Soon there appeared on the left (east) bank “a commemorative column in honor of the Battle of New Orleans,” the initial section of the marble obelisk at Chalmette Battlefield. Then in the distance he eyed a “thick black atmosphere…over the distant horizon,” beneath which “the buildings of the southern metropolis came into sight…belfry after belfry, house after house, ship after ship[:] the luggers, the schooners, the high steamboats resembling gigantic stabled mastodons, then the three-masters arranged along the bank in an interminable avenue.” It was the largest city in the South, New Orleans, and one of the busiest ports in the hemisphere. “Behind this vast semi-circle of masts and yards were wooden jetties crowded with all sorts of merchandise, carriages and wagons bouncing along the pavement, and finally, houses of brick, of wood, and of stone, gigantic billboards, factory fumes, and bustling streets.”

Reclus took a job as a tutor for Septime Fortier’s children at Félicité Plantation on the right (west) bank of St. James Parish.

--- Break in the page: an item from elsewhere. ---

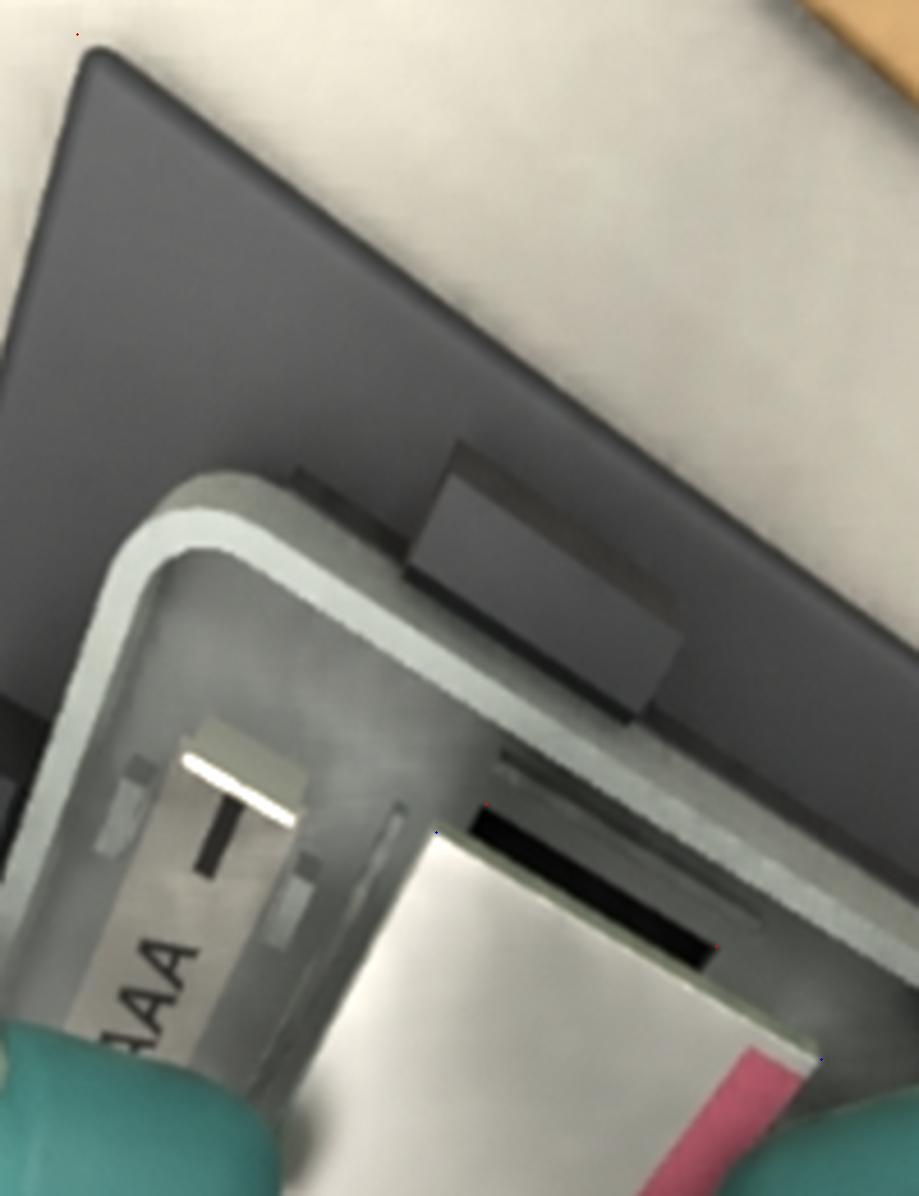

That live-in position gave the young progressive an up-close view of plantation slavery, which he found “utterly repugnant,” according to Dunbar; “he deplored the dehumanizing effects of slavery on the whites, as well as on the blacks.” Reclus was even more horrified by the slave trade, New Orleans ranking as the largest such marketplace in the nation. His description of a slave auction at Bank’s Arcade on Magazine Street, translated by Martin and Clark, is perfectly harrowing. “Thus all the Negroes of Louisiana pass in turn on this fateful table,” he wrote, “children…separated from their mothers, young girls subjected to the stares of two thousand spectators and sold by the pound…obliged to remain cheerful under threat of the whip, and the elderly [who] are deprived of the most vile and pitiful honor, that of bringing a good price.”

The quotidian cruelty of slavery likely soured Reclus’ broader views of Louisiana society, and it probably didn’t help that he had arrived during New Orleans’ worst-ever yellow fever epidemic, summer 1853, which would eventually kill nearly one out of every 10 people in the city. Reclus himself contracted the disease, and attributed his survival to vegetarianism — one of his many behavioral restraints which he equated with moral rigor.

New Orleanians, on the other hand, seemed not to partake of any personal discipline, and in his private writings Reclus denounced them for their indulgence, vice, torpor and selective policing, in which most murders went ignored while many Black people were imprisoned for little or no reason. “How can an enduring prosperity be built on evil,” he pondered, counting the 2,500 grog-soaked dens of iniquity where so much of the sin arose. “Every big hotel opens its entire first floor [for] the national vice of drunkenness,” all beneath “a large rotunda… where rogues rendezvous with dupes.”

Photo 1: Jacques Élisée Reclus (1830-1905), a French scholar whose two years in Louisiana proved influential in his becoming a premier academic geographer and political theorist. Photo courtesy of Wikipedia Commons.  Photo 2: Reclus penned A Voyage to New Orleans in the mid-1800s.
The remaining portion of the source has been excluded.